MAKER: Ken Rossi
BUSINESS: Mr. Neon
HIS INSPIRATION: Ken Rossi recalls walking into a pastry store when he was a kid and seeing some neon tubes bordering the window.
"I remember going up and grabbing one of them,” he said. “Didn’t get shocked, luckily. It mesmerized me with the color and the glow. How do they do that? How was that made?"
BREAKING INTO THE CLUB: Rossi said it was difficult to learn the trade because his mentor, Chester Beans, was initially suspicious of his intentions.
“Sitting in the shop through the years I was bugging him: ‘Teach me the trade. Teach me the trade.’ He said, ‘No, no, no.’ Since it’s an art form, it’s just a protective type of profession,” Rossi said.

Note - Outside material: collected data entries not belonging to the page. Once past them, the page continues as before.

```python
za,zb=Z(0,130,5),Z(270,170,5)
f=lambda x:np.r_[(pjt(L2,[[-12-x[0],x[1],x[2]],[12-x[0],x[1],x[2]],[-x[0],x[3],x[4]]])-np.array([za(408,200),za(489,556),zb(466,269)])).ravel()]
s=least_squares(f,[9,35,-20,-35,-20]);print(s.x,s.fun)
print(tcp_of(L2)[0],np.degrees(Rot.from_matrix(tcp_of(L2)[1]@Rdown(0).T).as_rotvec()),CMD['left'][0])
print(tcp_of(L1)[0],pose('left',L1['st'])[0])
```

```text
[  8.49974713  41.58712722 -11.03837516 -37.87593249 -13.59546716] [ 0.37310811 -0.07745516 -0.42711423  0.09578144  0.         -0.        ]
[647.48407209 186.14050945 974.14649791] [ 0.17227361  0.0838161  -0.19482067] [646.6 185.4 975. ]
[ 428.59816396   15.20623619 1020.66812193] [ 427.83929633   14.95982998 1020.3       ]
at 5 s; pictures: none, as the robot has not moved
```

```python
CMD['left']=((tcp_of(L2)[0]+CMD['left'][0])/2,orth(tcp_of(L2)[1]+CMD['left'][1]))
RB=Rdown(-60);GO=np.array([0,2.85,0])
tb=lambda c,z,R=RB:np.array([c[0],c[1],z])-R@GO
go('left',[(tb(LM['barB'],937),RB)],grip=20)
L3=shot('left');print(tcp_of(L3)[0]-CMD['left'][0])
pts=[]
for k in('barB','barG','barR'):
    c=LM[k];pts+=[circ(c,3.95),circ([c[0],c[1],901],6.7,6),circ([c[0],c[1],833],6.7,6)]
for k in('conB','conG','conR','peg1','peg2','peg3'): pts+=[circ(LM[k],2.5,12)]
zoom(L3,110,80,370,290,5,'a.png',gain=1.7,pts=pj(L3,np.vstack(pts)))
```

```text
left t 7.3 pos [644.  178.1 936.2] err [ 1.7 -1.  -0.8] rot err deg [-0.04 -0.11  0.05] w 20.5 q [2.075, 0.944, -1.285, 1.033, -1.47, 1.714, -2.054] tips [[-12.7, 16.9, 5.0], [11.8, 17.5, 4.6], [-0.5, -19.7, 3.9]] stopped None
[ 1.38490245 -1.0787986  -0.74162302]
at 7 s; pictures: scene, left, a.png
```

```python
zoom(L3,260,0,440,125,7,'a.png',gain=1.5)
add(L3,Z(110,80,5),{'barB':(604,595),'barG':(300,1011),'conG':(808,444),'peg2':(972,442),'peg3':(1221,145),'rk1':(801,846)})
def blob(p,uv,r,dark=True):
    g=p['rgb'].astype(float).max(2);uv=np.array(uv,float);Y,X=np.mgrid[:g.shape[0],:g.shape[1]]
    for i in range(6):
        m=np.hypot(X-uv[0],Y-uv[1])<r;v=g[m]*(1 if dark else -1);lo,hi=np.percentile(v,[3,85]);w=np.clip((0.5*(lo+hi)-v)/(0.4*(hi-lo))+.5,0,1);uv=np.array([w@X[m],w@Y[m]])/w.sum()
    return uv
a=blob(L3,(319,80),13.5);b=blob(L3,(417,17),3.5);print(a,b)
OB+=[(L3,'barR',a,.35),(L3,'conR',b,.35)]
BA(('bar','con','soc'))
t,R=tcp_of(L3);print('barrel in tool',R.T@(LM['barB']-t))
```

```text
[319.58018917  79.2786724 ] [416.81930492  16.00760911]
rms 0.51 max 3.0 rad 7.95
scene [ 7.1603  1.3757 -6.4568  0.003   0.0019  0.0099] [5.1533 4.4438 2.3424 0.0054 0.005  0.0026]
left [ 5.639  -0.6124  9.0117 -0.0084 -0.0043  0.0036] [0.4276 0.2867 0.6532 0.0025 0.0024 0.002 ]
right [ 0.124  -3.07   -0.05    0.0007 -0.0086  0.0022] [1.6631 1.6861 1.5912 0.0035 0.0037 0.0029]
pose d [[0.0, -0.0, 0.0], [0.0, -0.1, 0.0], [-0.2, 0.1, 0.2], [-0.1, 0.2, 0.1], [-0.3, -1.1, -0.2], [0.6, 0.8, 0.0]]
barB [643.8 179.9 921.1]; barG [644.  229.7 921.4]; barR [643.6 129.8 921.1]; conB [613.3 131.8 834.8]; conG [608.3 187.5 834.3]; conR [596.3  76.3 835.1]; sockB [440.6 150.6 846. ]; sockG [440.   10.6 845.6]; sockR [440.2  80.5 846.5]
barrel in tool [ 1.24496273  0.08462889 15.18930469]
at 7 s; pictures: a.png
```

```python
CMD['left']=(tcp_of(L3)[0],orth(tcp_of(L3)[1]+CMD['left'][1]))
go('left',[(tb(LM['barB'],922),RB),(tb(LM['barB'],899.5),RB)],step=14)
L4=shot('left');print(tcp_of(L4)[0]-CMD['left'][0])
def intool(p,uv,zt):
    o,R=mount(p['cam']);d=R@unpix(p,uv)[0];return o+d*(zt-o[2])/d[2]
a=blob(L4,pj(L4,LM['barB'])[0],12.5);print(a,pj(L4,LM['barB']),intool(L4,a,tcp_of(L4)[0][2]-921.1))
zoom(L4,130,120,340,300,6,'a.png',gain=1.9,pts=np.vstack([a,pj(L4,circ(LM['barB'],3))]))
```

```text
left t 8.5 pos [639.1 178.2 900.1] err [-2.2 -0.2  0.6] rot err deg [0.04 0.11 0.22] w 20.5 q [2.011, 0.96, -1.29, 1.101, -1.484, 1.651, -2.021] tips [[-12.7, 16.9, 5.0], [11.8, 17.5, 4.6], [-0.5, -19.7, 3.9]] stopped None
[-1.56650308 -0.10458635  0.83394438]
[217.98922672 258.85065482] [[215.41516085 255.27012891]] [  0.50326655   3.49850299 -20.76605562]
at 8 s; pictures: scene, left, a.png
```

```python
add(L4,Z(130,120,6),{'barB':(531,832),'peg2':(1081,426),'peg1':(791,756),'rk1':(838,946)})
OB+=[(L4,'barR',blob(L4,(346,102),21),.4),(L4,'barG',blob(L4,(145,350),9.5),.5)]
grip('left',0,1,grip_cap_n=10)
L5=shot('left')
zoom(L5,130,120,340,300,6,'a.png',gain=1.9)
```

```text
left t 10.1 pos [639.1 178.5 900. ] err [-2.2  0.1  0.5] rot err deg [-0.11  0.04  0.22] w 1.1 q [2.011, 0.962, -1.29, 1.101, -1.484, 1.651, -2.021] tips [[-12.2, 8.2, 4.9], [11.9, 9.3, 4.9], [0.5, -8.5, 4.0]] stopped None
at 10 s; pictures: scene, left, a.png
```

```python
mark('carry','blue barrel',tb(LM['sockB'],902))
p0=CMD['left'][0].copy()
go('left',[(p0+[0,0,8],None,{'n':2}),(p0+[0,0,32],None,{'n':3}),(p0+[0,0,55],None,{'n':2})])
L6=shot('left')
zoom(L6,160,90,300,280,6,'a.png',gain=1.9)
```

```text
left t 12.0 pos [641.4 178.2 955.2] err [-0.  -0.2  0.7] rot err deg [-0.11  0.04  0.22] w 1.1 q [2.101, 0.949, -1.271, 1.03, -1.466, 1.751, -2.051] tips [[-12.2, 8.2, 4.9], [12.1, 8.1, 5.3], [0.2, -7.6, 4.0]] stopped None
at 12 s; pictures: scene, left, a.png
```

A NATIONAL REACH FROM NORTHEAST OHIO: Rossi’s done custom sign work for customers as far as Alaska and Hawaii. He’s also done commercial glass-bending work nationally, including the iconic martini glasses for the Bar Louie restaurant chain.
CLASSIC SIGN HOLDS THE KEY: "You have to learn four basic bends of the glass," Rossi said. "You have to learn those and practice, practice, practice. If you can do an 'Open' sign, that pretty much gives you all the bends you’ll need to do neon."
LED CAN’T MATCH NEON’S SOUL: “I think Neon is unique in that it’s actually hand-made,” Rossi said. “It’s crafted, it’s sculpted. You’re actually bending glass and giving life to it.
Mr Neon works to keep Canton aglow as it shined in 1952 [image / Tom Haas]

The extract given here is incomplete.